私は大学卒業後に都市銀行に入行し、8年間勤務しました。そこで感じたのは、顧客志向やマーケティングというものが、一切欠落しているのが銀行という組織だということです。ちょうど金融ビックバンの時代で、競争が始まると言われていた時期ですが、一向に銀行自体に変革の兆しはない。そこで外から銀行を変えたいと思いコンピュータベンダーに転職、日本の金融にデータマイニングを導入するというプロジェクトを担当しました。しかし銀行の顧客情報は最初と最後しかないのです。商品購入にいたる過程で顧客が何を感じ、何を思ったかなど、マーケティングに必要な情報は抜け落ちていました。金融業界を変えるには新たなアプローチが必要と思い、コンサルファームを立ち上げ、また大学院に進学。そこで出会ったのが「サービスマーケティング」だったのです。
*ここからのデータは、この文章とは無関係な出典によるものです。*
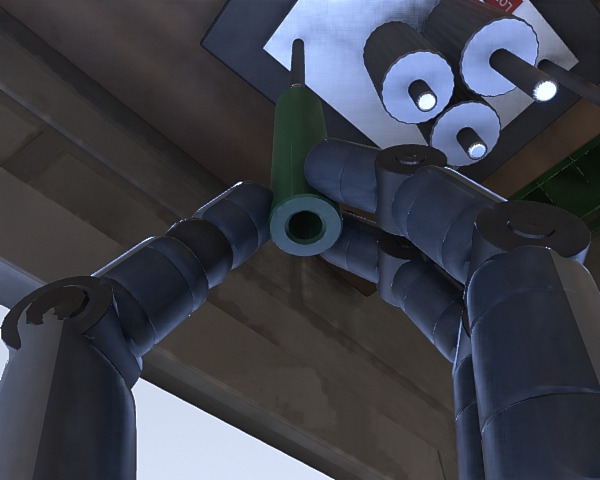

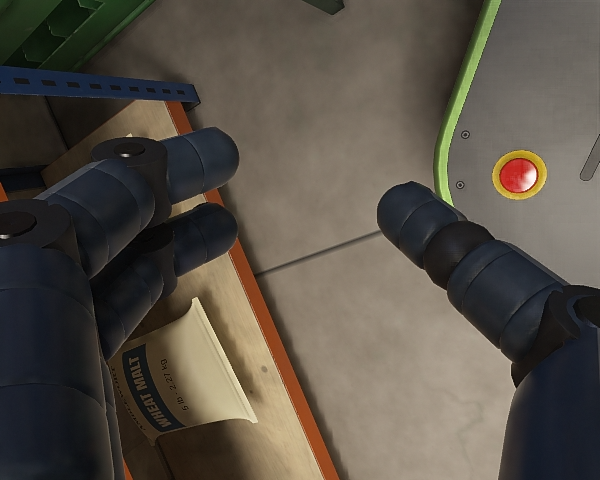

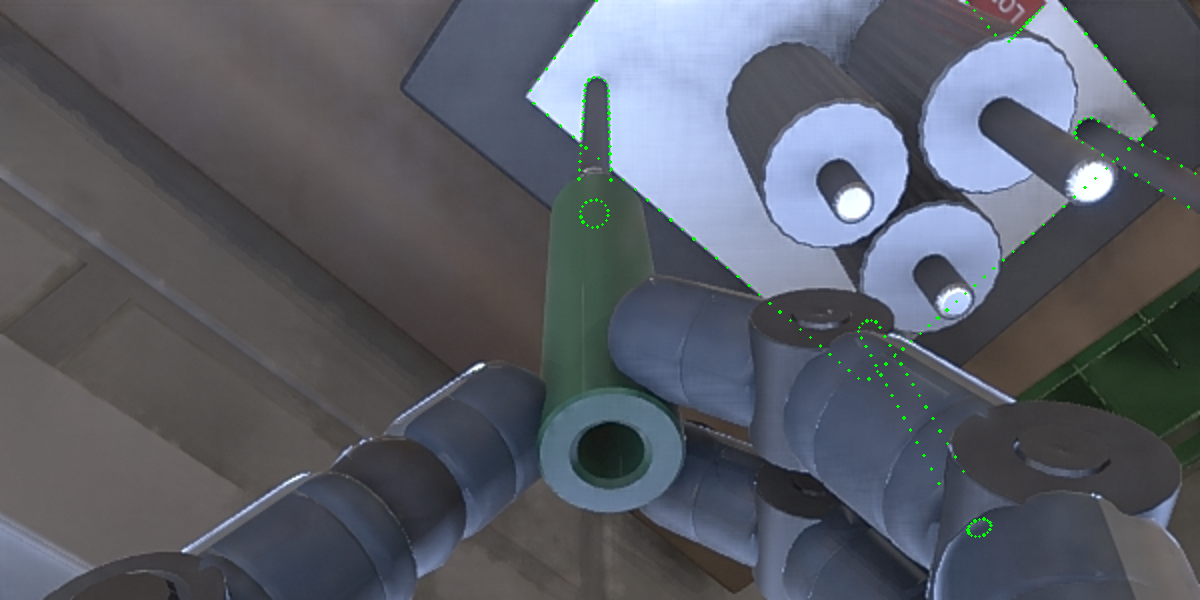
私が金融サービスにこだわるのは、日本の企業や経済が再生するには、経済の血液であるお金を流通させる金融の持つ力が極めて重要だからです。銀行は顧客志向のマーケティングを実践し、変わらなければなりません。その際、企業と従業員と顧客、この三者のサービストライアングルのバランスが極めて重要です。それぞれが提供している価値を適正に評価する必要があります。たとえば銀行の顧客である企業の価値は、財務諸表だけに表れるものではありません。「Emotional Value」「Knowledge Value」など、感情や情報の価値を見極める必要があります。それが先に述べた「共創=Co-Creation」の実践につながっていくと考えています。サービストライアングルの中で顧客はリソースを提供し、高品質なリソースは高品質なサービス提供を実現する、その循環が「共創」を生んでいくと考えています。

※記事の内容は、執筆者個人の考え、意見に基づくものであり、明治大学の公式見解を示すものではありません。